Why does everyone seem to want to push people away from IDLE? IDLE isn't award-winning material, but it does work properly as a simple python environment.

In a way it is better than most programmers text editors because although it is missing some of the advanced editor features these offer it does come with an embedded python interpreter and debugger.

Ronald

On Oct 27, 2006, at 4:26 AM, David Worrall wrote:

no need for a file? then enjoy the delights of the interpreter.  just
$ /usr/bin/python (at the prompt)

will get you the interpreter at which you can play around.
sometimes I do that whilst I'm trying to work out what I want
(by looking at the results of various processes)
and then drag/copy and past into a text edit doco when it's right,
and sometimes the reverse, especially for looping structures.

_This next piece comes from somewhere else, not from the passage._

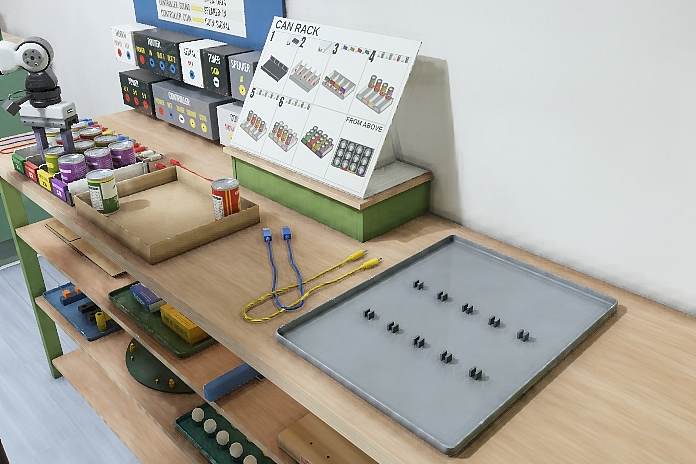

That afterall is one of the beauties of interpreted languages ...
you don't need to know what you want until you see the it ..
This means that it is a tool for thought rather than just a tool for
executing a known idea.

All the best w. python. I've programmed in everything from
fortran II , pascal, snobol, apl, forth, c, assemblers etc etc
and python for 7 years on all sorts of platforms. These days
  there has to be a pretty convincing argument  for me to use
anything else.

---David

On 26/10/2006, at 7:28 PM, Rodney Somerstein wrote:

Thanks Chris and David for the suggestions. I'm already aware of
other editors. But, as I mentioned, I'm currently learning Python and
an environment that actually lets me execute python code without
having to first create and save a file is superior for that purpose,
in my opinion.

I already own BBEdit and have for many years. So, when I start
actually writing real code, I will likely use that.

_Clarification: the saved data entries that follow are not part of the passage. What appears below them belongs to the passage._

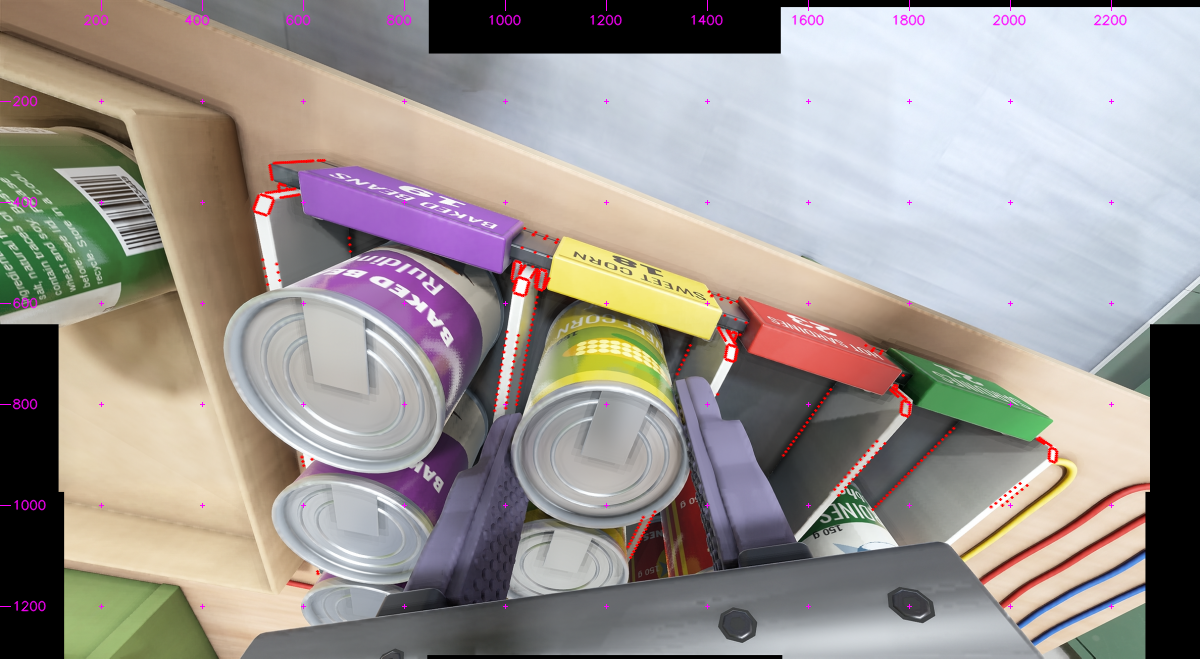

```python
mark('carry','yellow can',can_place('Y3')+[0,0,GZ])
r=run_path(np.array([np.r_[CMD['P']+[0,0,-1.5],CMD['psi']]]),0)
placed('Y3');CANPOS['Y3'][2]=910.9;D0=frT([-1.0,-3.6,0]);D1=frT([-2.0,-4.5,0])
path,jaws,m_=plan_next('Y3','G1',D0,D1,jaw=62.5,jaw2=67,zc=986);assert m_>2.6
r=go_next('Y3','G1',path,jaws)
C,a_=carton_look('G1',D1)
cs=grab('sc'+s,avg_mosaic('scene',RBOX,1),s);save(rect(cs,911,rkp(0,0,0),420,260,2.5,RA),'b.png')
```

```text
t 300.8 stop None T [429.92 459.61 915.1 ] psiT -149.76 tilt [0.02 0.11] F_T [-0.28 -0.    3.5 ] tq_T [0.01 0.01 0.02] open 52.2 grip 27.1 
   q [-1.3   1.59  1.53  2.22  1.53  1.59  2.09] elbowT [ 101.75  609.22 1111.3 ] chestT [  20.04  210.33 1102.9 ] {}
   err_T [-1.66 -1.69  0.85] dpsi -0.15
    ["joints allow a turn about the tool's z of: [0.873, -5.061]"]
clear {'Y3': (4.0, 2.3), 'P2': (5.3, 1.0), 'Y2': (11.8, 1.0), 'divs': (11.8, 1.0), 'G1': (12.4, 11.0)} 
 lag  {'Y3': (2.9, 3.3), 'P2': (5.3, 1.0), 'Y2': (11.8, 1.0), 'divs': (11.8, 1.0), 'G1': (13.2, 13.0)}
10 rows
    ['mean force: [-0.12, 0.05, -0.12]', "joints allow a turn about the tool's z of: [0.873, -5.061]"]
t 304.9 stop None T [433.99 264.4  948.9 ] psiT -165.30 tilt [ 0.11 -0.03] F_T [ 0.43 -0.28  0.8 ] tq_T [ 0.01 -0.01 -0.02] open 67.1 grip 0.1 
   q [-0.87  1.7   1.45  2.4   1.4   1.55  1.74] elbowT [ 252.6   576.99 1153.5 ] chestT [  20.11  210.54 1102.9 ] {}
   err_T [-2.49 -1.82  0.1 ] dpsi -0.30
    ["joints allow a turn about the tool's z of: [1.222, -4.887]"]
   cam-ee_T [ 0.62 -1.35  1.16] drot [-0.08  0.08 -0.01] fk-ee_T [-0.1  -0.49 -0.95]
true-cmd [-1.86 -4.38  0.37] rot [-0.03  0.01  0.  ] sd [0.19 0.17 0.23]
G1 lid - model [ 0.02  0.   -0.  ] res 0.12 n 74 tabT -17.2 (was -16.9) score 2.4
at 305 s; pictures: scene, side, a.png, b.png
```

For what it' worth, perhaps to save you some time, I recently spent
a  day evaluating
these tools. Horses for courses, but for me:
TextWrangler is a freebie BBEditLite - a very nice word-processor
which is keyword aware;
SPE is a full-blown development environment which includes wxglade
interface to wxwindows
I found it difficult to 'grock' quickly but it could be good
ScrIDE is 1/2 way between.

David

On 26/10/2006, at 2:13 AM, Christopher Barker wrote:

While we're at it, if all you want is a Python-aware editor -- then
there area a lot of other (better?) options. Scan the archives of
this
list for suggestions. A few:

BBEdit (TextWrangler?)
Eclipse
SPE
Jedit
ScrIDE


Assorted *nix editors: emaca, VIm, etc, etc.

or look here:

http://wiki.python.org/moin/PythonEditors

-Chris


--

Rodney Somerstein            Always remember that you are unique...
[EMAIL PROTECTED]               just like everyone else.